In 1957 he left MoMA to head the Yale University Art Gallery. In the mid-1960s, when the art collector Paul Mellon was looking for a university to place his British art collection, Ritchie persuaded him to donate his collection, used as the basis for a new museum, the Yale Center for British Studies (now the Yale Center for British Art). Ritchie also commissioned Louis Kahn to design the museum's innovative building, Ritchie continued to expand the collection. In 1970 he became the first American to be given an honorary doctorate from the Royal College of Art, London.

He retired from Yale in 1971, and then spent a year as Robert Sterling Clark Professor of Art History at Williams College in Massachusetts.

Ritchie died in Sharon, Connecticut on August 12, 1978. The  Yale Center for British Art and the Yale University Art Gallery jointly sponsor the annual Andrew C. Ritchie Lecture in memory of his achievements.

== Work with the 'Monuments Men' 1945–1946 ==
In 1945 Ritchie was selected by the Roberts Commission to serve in the Monuments and Fine Arts Section of the United States Army – known as the Monuments Men – as a representative of the Commanding General in Austria, a civilian with the rank of colonel. Between June 1945 and May 1946, he assisted in the repatriation of art stolen by the Nazis.

He went to Munich, the main collecting point for works of art that had been stolen by the Nazis and stored in salt mines in Austria. His role was to supervise the return of works of art to their original countries – France, Netherlands etc. There he dealt with representatives of the various countries who were claiming losses.  He was helped in his task by the  meticulous details the Nazis kept about the origin of each plundered art work down to the day it arrived at the salt mines and the number of the train that delivered it. These details helped him to establish the veracity of each claim. In addition, the art was very well conserved as the salt mines provided ideal storage with natural air conditioning and a steady temperature. Ritchie was responsible for personally delivering two important  items: a self-portrait by Vermeer, and the Habsburg Treasure.

The Vermeer self-portrait, 'The Art of Painting'.  Originally owned by the Austrian Czernin family, it was claimed that in 1940 Count Jaromir Czernin had to sell the painting to Hitler under duress in order to save the life of his family. However the Austrian state determined that as it had been sold, the family was not due restitution, and it belonged to the state. Ritchie travelled to Vienna by train with the painting to hand it over to the Kunsthistorisches Museum. He locked himself in a sleeping compartment with the picture and a splendid picnic of pheasant and Burgundy supplied by a French colleague. Subsequently, the ownership of the painting was disputed, and the Czernin family pressed for the painting to be returned to them, but the Austrian authorities decided in 2011 that the sale was not forced and that the Czernin family could not claim ownership.
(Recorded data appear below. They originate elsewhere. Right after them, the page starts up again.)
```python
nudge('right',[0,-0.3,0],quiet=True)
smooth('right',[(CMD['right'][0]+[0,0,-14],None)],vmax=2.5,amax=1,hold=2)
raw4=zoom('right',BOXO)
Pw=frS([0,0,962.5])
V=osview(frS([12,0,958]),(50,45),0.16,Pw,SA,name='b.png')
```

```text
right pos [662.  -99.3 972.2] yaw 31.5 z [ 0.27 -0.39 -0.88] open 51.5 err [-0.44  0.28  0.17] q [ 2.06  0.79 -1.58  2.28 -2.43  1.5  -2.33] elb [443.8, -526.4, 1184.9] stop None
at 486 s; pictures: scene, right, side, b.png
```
In order to emphasise the separation of the Austrian state from Germany, Ritchie was tasked to return the whole Habsburg Treasure to Vienna. Hitler had taken this from Austria to Nuremberg to emphasise the unification of the old Habsburg empire. Having requested some railway carriages to transport them, it was found that the packing cases – particularly that containing the 13th century coronation cope were too big for the train so a C-47 plane was commandeered instead.

He was later honoured by France and the Netherlands for this work and received the Cross of the French Legion of Honour.

== Publications ==
- Types and Antitypes of the Passion in English Mediaeval art, 12th-13th Centuries. University of London (Courtauld Institute of Art) 1935.
- English Painters, Hogarth to Constable: Lectures Delivered April 9, 10, 11, 16, 17, 1940, at the Johns Hopkins University.
- Aristide Maillol, with an Introduction and Survey of the Artist's Work in American Collections. Buffalo, NY: Albright Art Gallery, 1945.
- Sculpture in the Twentieth Century. New York: Museum of Modern Art, 1952.
- The New Decade: 22 European Painters and Sculptors. New York: Museum of Modern Art, 1955.
- Masters of British Painting, 1800–1950 [from the collections of] the Museum of Modern Art, New York.
- German Art of the Twentieth Century, by Werner Haftmann, Alfred Hentzen [And] William S. Lieberman. Edited by Andrew Carnduff Ritchie.